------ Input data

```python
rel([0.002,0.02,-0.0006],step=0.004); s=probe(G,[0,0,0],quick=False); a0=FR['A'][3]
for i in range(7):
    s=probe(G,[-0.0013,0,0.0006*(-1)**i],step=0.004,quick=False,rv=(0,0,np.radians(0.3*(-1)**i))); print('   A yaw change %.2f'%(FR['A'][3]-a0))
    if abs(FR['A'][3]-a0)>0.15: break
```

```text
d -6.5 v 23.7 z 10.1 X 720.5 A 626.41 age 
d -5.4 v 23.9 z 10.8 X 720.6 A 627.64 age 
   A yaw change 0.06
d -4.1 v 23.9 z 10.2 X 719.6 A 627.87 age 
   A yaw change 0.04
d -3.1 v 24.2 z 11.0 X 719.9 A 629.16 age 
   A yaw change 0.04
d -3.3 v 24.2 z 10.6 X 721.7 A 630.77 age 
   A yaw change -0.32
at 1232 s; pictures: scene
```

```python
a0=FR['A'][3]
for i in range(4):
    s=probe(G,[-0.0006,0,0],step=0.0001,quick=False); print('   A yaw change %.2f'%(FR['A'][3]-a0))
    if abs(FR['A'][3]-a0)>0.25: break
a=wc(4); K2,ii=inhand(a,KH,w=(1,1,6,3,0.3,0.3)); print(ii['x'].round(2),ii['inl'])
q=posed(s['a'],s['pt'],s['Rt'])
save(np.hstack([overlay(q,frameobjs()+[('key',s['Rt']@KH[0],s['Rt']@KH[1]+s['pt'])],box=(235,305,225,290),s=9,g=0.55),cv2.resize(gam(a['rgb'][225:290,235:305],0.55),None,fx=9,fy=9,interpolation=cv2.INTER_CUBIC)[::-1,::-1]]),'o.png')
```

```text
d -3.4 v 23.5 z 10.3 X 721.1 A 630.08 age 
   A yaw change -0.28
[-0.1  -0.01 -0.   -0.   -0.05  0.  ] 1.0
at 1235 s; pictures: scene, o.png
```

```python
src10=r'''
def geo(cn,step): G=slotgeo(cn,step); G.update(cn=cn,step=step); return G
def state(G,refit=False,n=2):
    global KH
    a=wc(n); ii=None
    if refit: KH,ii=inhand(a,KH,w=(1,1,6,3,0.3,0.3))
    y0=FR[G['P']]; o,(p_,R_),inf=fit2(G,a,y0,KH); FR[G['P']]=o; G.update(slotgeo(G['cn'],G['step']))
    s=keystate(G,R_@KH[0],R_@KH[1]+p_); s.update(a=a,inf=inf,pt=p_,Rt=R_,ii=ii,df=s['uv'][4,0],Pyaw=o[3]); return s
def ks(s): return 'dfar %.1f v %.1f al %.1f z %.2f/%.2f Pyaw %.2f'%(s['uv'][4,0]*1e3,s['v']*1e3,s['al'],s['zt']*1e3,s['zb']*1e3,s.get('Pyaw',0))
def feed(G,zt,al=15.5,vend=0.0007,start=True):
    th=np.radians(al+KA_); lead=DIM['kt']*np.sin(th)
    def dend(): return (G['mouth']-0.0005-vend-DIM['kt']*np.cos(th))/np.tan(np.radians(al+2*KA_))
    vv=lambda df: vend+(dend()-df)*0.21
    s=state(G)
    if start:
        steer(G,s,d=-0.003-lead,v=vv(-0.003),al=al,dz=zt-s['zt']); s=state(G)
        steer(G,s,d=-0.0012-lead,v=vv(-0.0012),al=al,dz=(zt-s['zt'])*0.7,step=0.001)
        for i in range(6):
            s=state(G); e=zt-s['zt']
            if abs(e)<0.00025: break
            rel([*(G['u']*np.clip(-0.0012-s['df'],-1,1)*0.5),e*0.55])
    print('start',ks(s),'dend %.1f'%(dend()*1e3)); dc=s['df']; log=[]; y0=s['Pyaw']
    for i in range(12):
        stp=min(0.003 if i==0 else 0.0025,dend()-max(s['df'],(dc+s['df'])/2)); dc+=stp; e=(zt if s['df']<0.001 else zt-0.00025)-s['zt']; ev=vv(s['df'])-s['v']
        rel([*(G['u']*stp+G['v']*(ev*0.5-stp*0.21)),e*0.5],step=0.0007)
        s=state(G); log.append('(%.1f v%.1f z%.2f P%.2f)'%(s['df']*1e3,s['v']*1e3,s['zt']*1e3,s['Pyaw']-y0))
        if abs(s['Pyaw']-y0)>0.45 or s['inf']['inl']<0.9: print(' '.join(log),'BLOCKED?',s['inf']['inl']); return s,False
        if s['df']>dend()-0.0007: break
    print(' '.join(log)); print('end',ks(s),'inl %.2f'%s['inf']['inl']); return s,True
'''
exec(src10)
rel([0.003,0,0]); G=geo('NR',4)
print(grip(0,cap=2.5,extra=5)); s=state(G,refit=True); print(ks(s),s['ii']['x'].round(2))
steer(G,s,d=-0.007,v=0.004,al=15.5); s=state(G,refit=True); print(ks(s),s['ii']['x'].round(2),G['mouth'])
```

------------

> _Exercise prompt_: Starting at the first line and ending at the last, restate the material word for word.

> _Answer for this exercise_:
```python
rel([0.002,0.02,-0.0006],step=0.004); s=probe(G,[0,0,0],quick=False); a0=FR['A'][3]
for i in range(7):
    s=probe(G,[-0.0013,0,0.0006*(-1)**i],step=0.004,quick=False,rv=(0,0,np.radians(0.3*(-1)**i))); print('   A yaw change %.2f'%(FR['A'][3]-a0))
    if abs(FR['A'][3]-a0)>0.15: break
```

```text
d -6.5 v 23.7 z 10.1 X 720.5 A 626.41 age 
d -5.4 v 23.9 z 10.8 X 720.6 A 627.64 age 
   A yaw change 0.06
d -4.1 v 23.9 z 10.2 X 719.6 A 627.87 age 
   A yaw change 0.04
d -3.1 v 24.2 z 11.0 X 719.9 A 629.16 age 
   A yaw change 0.04
d -3.3 v 24.2 z 10.6 X 721.7 A 630.77 age 
   A yaw change -0.32
at 1232 s; pictures: scene
```

```python
a0=FR['A'][3]
for i in range(4):
    s=probe(G,[-0.0006,0,0],step=0.0001,quick=False); print('   A yaw change %.2f'%(FR['A'][3]-a0))
    if abs(FR['A'][3]-a0)>0.25: break
a=wc(4); K2,ii=inhand(a,KH,w=(1,1,6,3,0.3,0.3)); print(ii['x'].round(2),ii['inl'])
q=posed(s['a'],s['pt'],s['Rt'])
save(np.hstack([overlay(q,frameobjs()+[('key',s['Rt']@KH[0],s['Rt']@KH[1]+s['pt'])],box=(235,305,225,290),s=9,g=0.55),cv2.resize(gam(a['rgb'][225:290,235:305],0.55),None,fx=9,fy=9,interpolation=cv2.INTER_CUBIC)[::-1,::-1]]),'o.png')
```

```text
d -3.4 v 23.5 z 10.3 X 721.1 A 630.08 age 
   A yaw change -0.28
[-0.1  -0.01 -0.   -0.   -0.05  0.  ] 1.0
at 1235 s; pictures: scene, o.png
```

```python
src10=r'''
def geo(cn,step): G=slotgeo(cn,step); G.update(cn=cn,step=step); return G
def state(G,refit=False,n=2):
    global KH
    a=wc(n); ii=None
    if refit: KH,ii=inhand(a,KH,w=(1,1,6,3,0.3,0.3))
    y0=FR[G['P']]; o,(p_,R_),inf=fit2(G,a,y0,KH); FR[G['P']]=o; G.update(slotgeo(G['cn'],G['step']))
    s=keystate(G,R_@KH[0],R_@KH[1]+p_); s.update(a=a,inf=inf,pt=p_,Rt=R_,ii=ii,df=s['uv'][4,0],Pyaw=o[3]); return s
def ks(s): return 'dfar %.1f v %.1f al %.1f z %.2f/%.2f Pyaw %.2f'%(s['uv'][4,0]*1e3,s['v']*1e3,s['al'],s['zt']*1e3,s['zb']*1e3,s.get('Pyaw',0))
def feed(G,zt,al=15.5,vend=0.0007,start=True):
    th=np.radians(al+KA_); lead=DIM['kt']*np.sin(th)
    def dend(): return (G['mouth']-0.0005-vend-DIM['kt']*np.cos(th))/np.tan(np.radians(al+2*KA_))
    vv=lambda df: vend+(dend()-df)*0.21
    s=state(G)
    if start:
        steer(G,s,d=-0.003-lead,v=vv(-0.003),al=al,dz=zt-s['zt']); s=state(G)
        steer(G,s,d=-0.0012-lead,v=vv(-0.0012),al=al,dz=(zt-s['zt'])*0.7,step=0.001)
        for i in range(6):
            s=state(G); e=zt-s['zt']
            if abs(e)<0.00025: break
            rel([*(G['u']*np.clip(-0.0012-s['df'],-1,1)*0.5),e*0.55])
    print('start',ks(s),'dend %.1f'%(dend()*1e3)); dc=s['df']; log=[]; y0=s['Pyaw']
    for i in range(12):
        stp=min(0.003 if i==0 else 0.0025,dend()-max(s['df'],(dc+s['df'])/2)); dc+=stp; e=(zt if s['df']<0.001 else zt-0.00025)-s['zt']; ev=vv(s['df'])-s['v']
        rel([*(G['u']*stp+G['v']*(ev*0.5-stp*0.21)),e*0.5],step=0.0007)
        s=state(G); log.append('(%.1f v%.1f z%.2f P%.2f)'%(s['df']*1e3,s['v']*1e3,s['zt']*1e3,s['Pyaw']-y0))
        if abs(s['Pyaw']-y0)>0.45 or s['inf']['inl']<0.9: print(' '.join(log),'BLOCKED?',s['inf']['inl']); return s,False
        if s['df']>dend()-0.0007: break
    print(' '.join(log)); print('end',ks(s),'inl %.2f'%s['inf']['inl']); return s,True
'''
exec(src10)
rel([0.003,0,0]); G=geo('NR',4)
print(grip(0,cap=2.5,extra=5)); s=state(G,refit=True); print(ks(s),s['ii']['x'].round(2))
steer(G,s,d=-0.007,v=0.004,al=15.5); s=state(G,refit=True); print(ks(s),s['ii']['x'].round(2),G['mouth'])
```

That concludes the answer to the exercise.